With Judge Osborn’s permission, Khan now makes a statement to the court:
First of all, thanks to Allah, the omnipotent and omniscient, to give me courage to do the right thing and took me away from prevarication path to the guidance and I'd like to use this opportunity to show some kind of—well, it's very imperative and incumbent for me to show some kind of compunction to the families that my actions, my grotesque and pernicious actions, may have caused some understandably nonvenal pain to the family; and if it's any consolation, I would like to sincerely apologize to the family that I've caused, whether physically or mentally, pain.
And it's not like, you know, I don't get to come to court as often as possible, so this is the—probably the second time I'm addressing court, so I'm using this opportunity to just to show some kind of compunction or regret; and actions speak more than words and that's what I believe in and that's what I'm trying to show by my cooperation that if that can ameliorate some of the pain for the family and that was my whole objective to just use few minutes to show some of the—a true penitence by action—so they can—will ask Allah to forgive me and maybe they can—Allah can put forgiveness for me in their heart.

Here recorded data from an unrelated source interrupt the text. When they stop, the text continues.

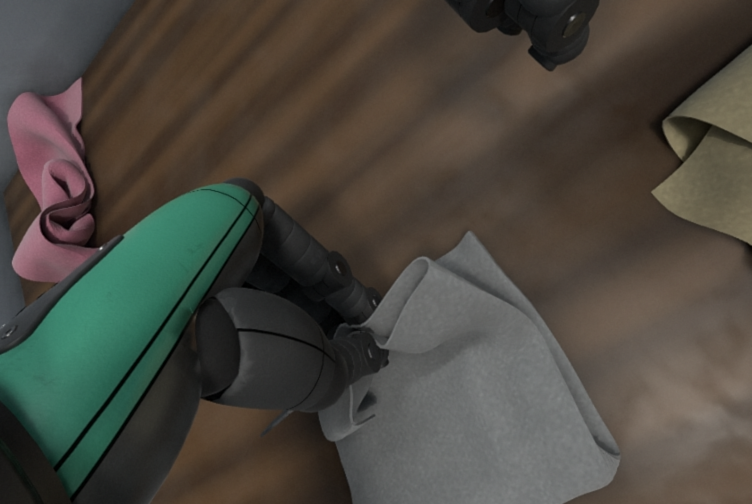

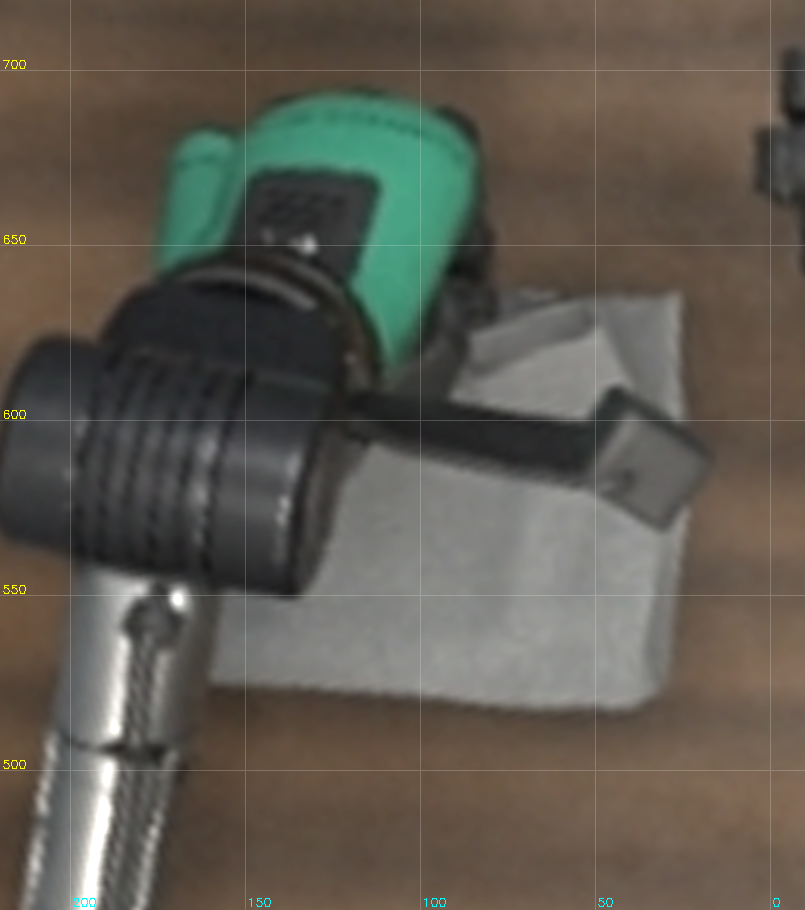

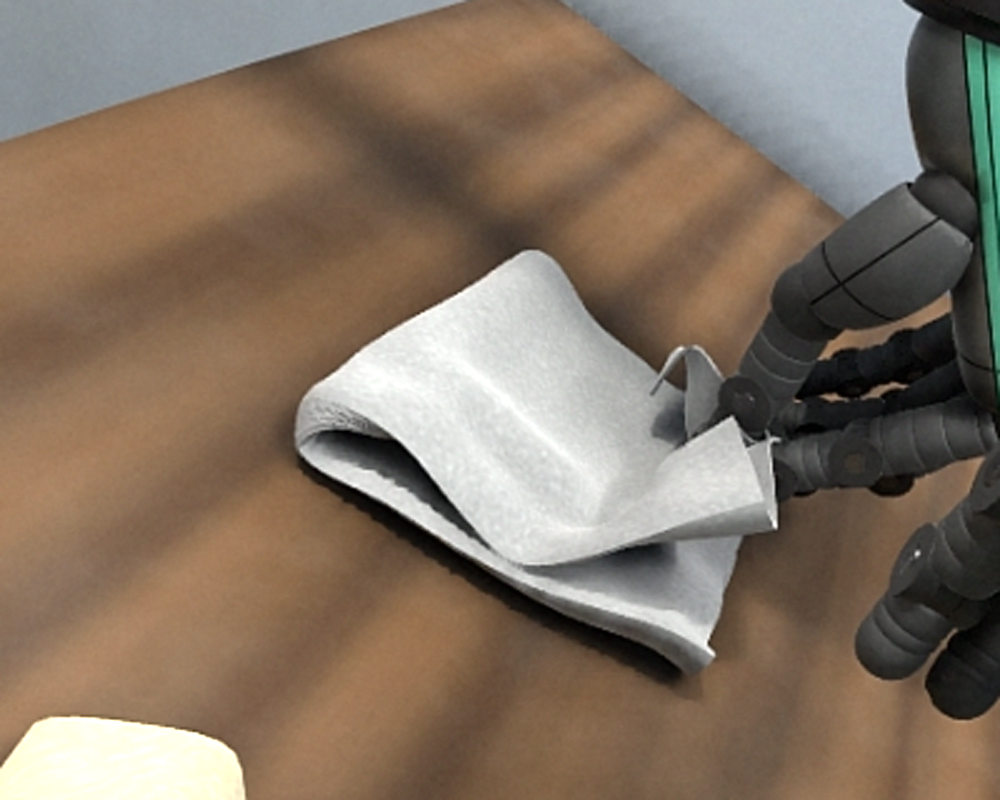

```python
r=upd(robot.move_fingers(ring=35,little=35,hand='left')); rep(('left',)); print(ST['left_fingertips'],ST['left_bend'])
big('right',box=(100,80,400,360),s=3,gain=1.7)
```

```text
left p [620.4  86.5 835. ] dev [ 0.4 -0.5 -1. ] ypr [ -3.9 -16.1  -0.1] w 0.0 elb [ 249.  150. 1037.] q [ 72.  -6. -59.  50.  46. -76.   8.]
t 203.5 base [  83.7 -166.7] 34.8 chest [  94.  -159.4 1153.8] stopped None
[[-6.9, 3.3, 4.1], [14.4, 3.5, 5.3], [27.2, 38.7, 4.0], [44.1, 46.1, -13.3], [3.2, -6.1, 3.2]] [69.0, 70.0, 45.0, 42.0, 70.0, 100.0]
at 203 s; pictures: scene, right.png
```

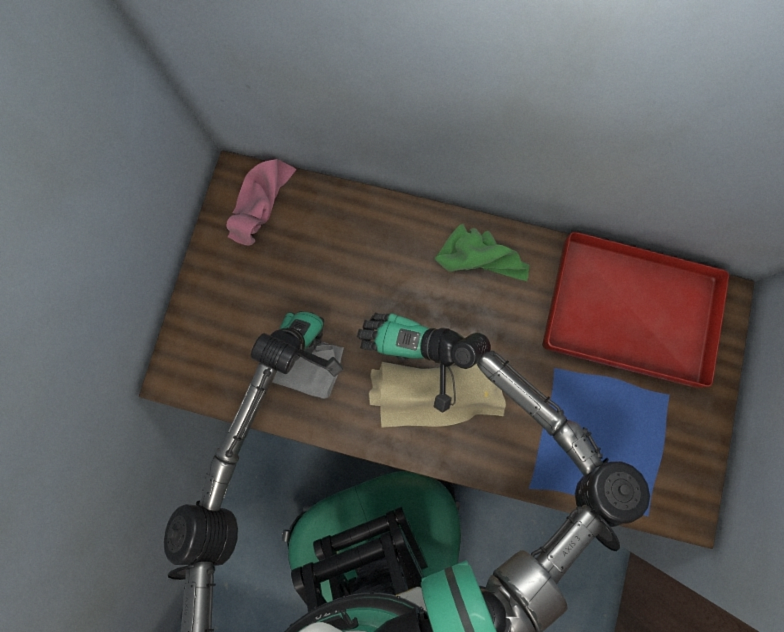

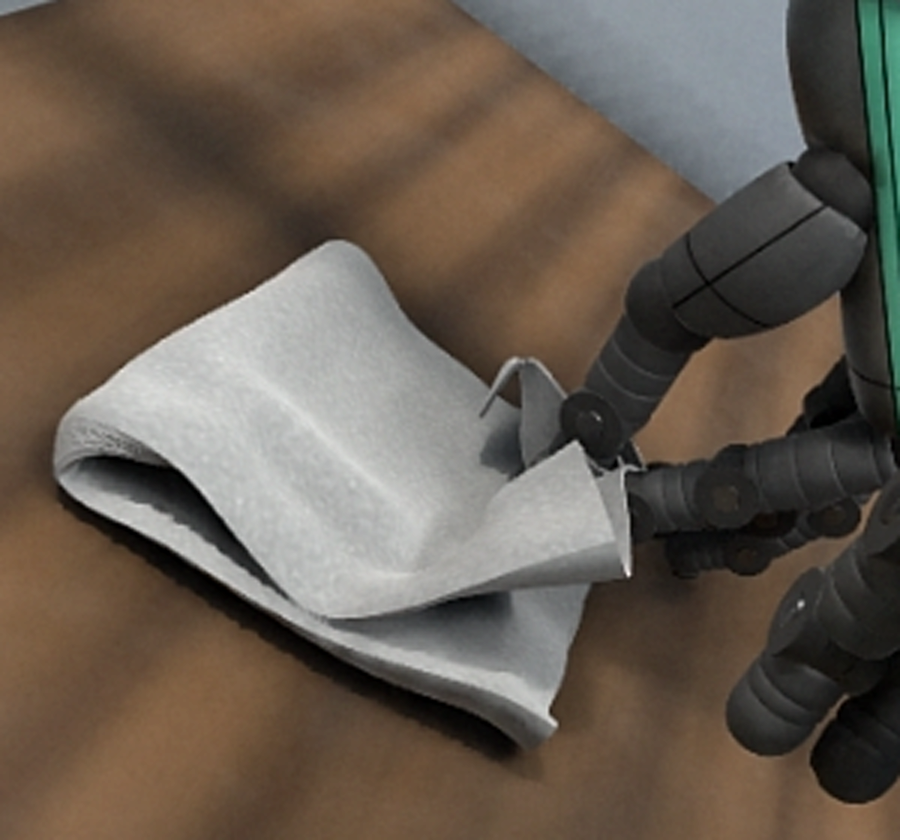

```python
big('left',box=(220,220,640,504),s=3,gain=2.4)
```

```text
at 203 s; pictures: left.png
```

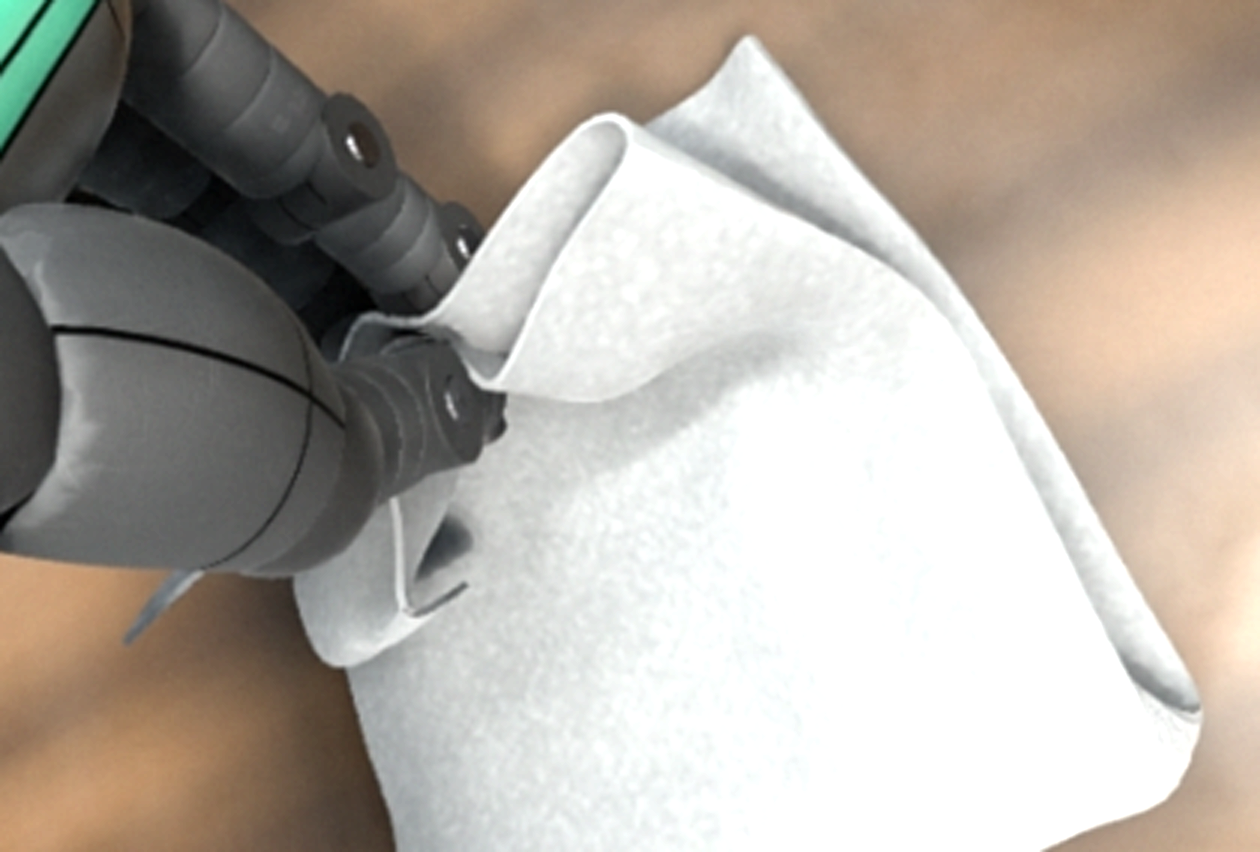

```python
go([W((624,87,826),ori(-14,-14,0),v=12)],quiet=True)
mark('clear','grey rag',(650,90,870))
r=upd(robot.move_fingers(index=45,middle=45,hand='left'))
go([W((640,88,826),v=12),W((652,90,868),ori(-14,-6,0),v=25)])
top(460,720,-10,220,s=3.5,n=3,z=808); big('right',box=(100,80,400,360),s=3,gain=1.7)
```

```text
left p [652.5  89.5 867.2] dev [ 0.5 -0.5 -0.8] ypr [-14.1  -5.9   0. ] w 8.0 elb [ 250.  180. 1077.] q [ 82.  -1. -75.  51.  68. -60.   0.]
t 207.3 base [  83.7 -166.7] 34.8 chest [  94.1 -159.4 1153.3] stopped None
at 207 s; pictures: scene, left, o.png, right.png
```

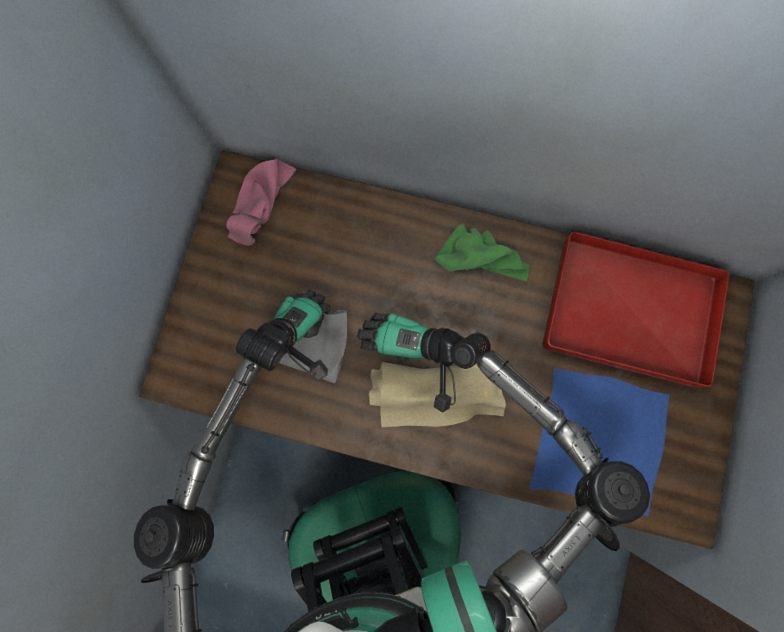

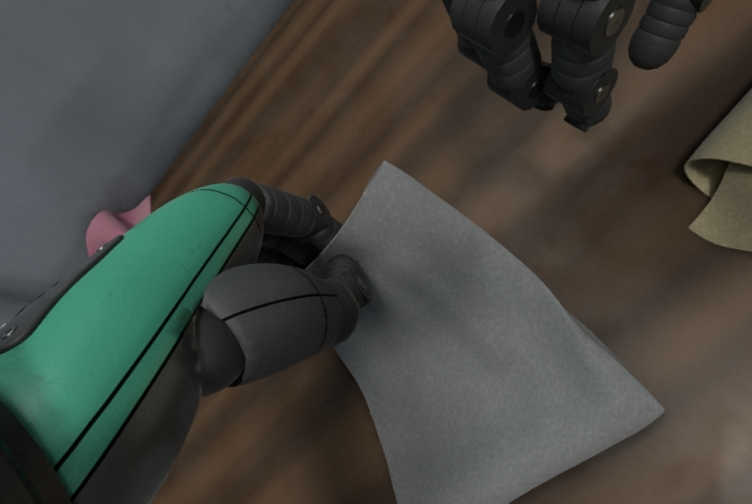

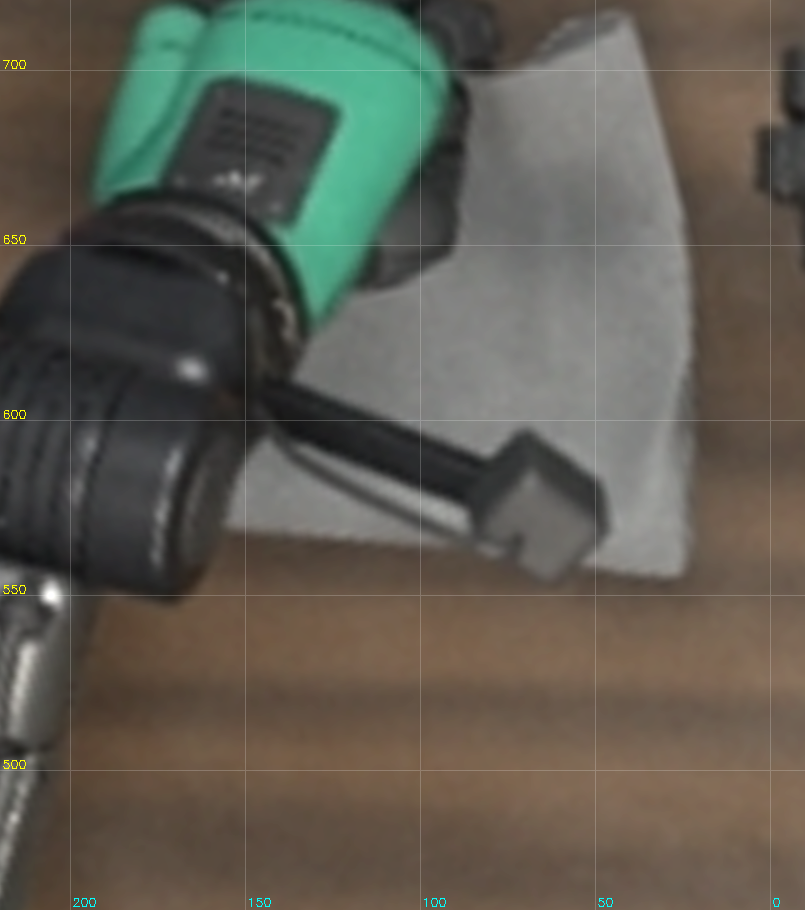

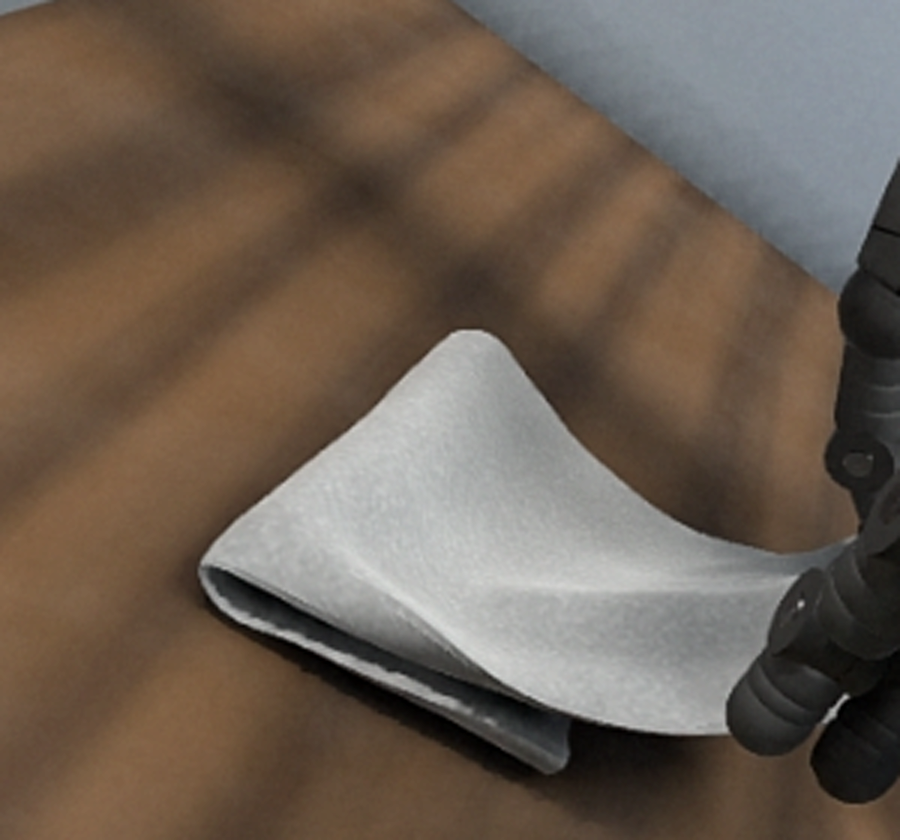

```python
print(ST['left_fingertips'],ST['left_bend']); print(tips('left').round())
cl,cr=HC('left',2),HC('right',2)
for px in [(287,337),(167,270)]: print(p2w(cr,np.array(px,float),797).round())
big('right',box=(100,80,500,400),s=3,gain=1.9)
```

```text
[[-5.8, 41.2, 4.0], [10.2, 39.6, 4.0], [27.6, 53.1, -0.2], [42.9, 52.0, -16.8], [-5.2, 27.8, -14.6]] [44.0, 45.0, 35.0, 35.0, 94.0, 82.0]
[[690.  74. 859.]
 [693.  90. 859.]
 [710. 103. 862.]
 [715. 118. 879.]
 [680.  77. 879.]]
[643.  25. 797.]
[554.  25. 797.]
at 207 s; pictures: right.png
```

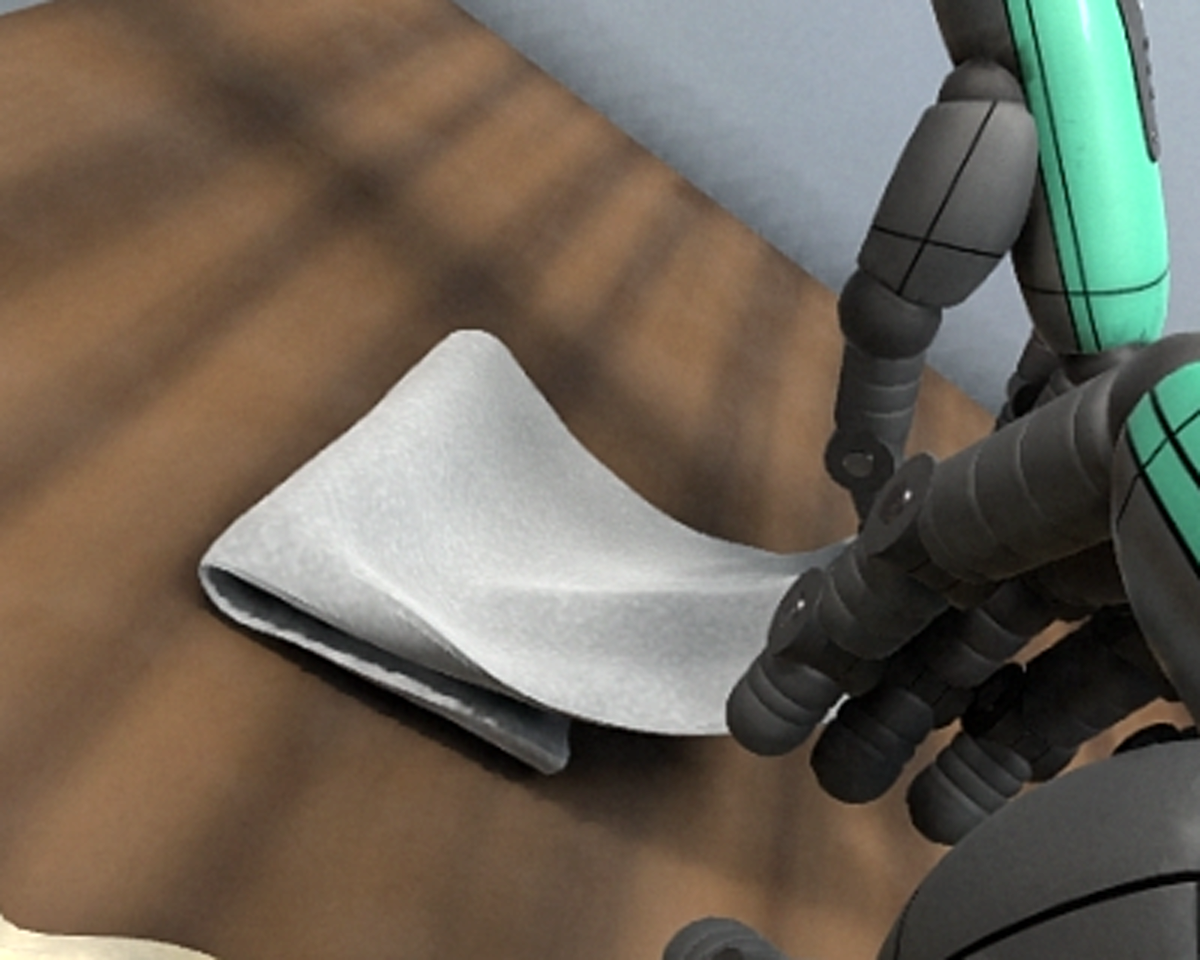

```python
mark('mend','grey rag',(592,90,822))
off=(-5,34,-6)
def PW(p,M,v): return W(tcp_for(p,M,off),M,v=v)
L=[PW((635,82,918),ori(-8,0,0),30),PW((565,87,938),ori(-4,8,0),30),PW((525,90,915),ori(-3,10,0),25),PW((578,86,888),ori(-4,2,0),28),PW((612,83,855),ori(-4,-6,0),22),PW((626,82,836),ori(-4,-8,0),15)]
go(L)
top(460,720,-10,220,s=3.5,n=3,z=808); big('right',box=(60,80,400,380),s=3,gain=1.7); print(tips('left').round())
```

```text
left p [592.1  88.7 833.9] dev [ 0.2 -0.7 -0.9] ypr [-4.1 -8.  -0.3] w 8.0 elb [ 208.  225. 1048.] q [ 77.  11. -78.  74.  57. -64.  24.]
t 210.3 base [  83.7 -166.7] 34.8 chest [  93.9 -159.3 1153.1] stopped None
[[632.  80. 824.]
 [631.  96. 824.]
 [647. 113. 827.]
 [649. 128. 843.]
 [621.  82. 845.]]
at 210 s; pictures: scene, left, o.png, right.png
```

And, it's, you know, they say it's not how you start but how you end the game, so I made obviously some grotesque mistakes in my life. That's why I end up here. And—but I'd like to move on, even the whole—I am not honestly interested in the whole enhanced interrogation thing, method they used. I just want to move on, as like the President says, Let's move on, and—but I just—my objective in future would be that I would really like to help the young—I call them the young jihadi wannabes.
Khan closes with a plea for transparency, asking that his attorneys be allowed to see his medical records and “all the things I need for my defense.” He has trouble putting his faith in the military commissions process if he feels there’s “something sub rosa going on.”
That’s all for Majid Khan’s third ever public appearance at Guantanamo Bay. Sentencing hearings are set to proceed in 2019, three years down the road.